ヨーグルト歯磨きというのは、その名の通りヨーグルトで歯を磨くことで乳酸菌を歯に定着させ、虫歯や歯周病菌を抑制するというものです。
これは前述したように、ヨーグルトに含まれる乳酸菌が虫歯菌、歯周病菌を抑制する効果を応用したものになります。
具体的には次のように行います。
- 通常通り歯を磨く
- 一度口をすすぐ
- 歯ブラシにヨーグルトをつけて歯を磨く
- 口をすすがず、そのままヨーグルトを食べるか吐き出す
これがヨーグルト歯磨きと呼ばれるものですが、残念ながら現時的とは言えないでしょう。

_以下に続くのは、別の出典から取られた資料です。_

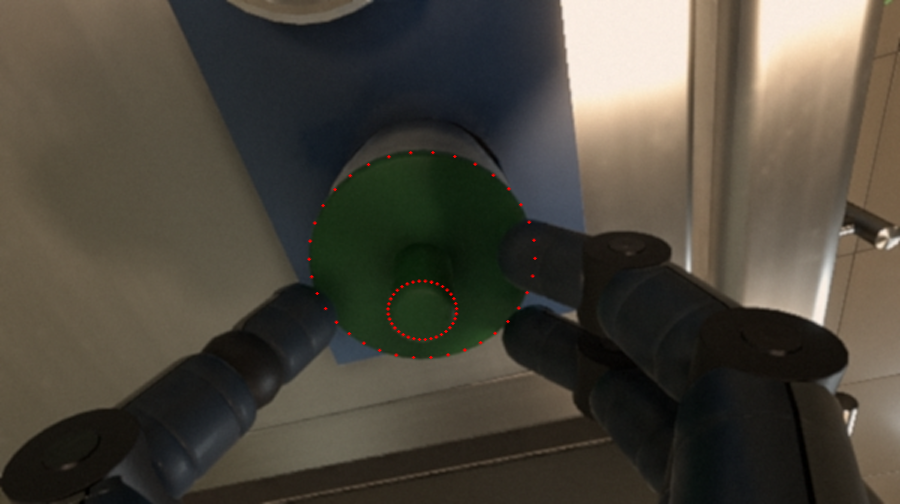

その理由は、まず、この歯磨きで使うヨーグルトは虫歯菌、歯周病菌を抑制するヨーグルトでなければいけません。となると、現在では8020ヨーグルトしか選択肢がありません。
次にヨーグルトに砂糖が入っていると虫歯を促進させてしまうので無糖のヨーグルトである必要がありますが、8020ヨーグルトに無糖タイプはありません(以前はありましたが販売終了しています)。
ということは、市販のヨーグルトではなく自分でヨーグルト歯磨き用のヨーグルトを作らなければならないのです。

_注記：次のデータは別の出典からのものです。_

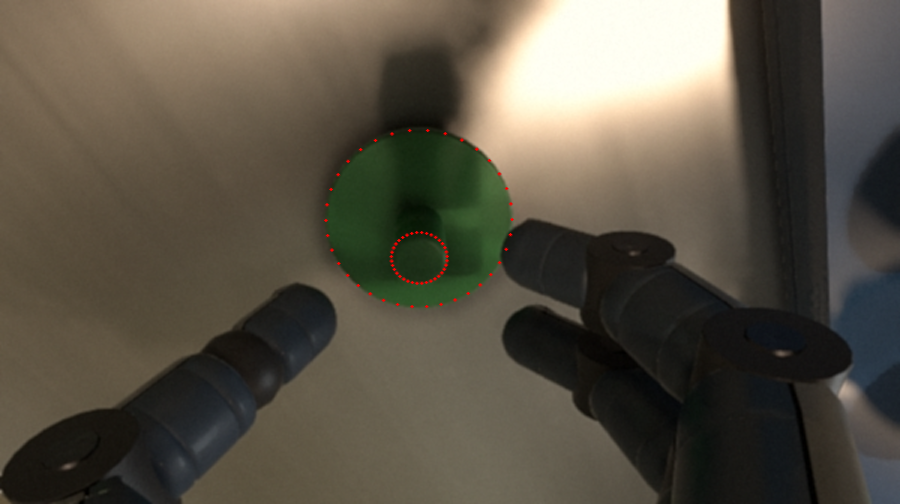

それも不可能ではありませんが、そこまでするのであればラクトバチルス・サリバリウス TI2711菌(LS1)もしくはラクトバチルス・ラムノサス(L8080菌)が入ったタブレットやマウスウォッシュがあるので、そちらを利用するのが現時的と思われます。
◆乳酸菌による虫歯・歯周病予防、改善製品例
つまり、ヨーグルト歯磨きの信ぴょう性は別として、ヨーグルト歯磨き用にあったヨーグルトが市販されていない現段階ではヨーグルト歯磨きは虫歯予防、歯周病予防に効果的とは言えないのです。
普通に8020ヨーグルトを食べるのが良いでしょう。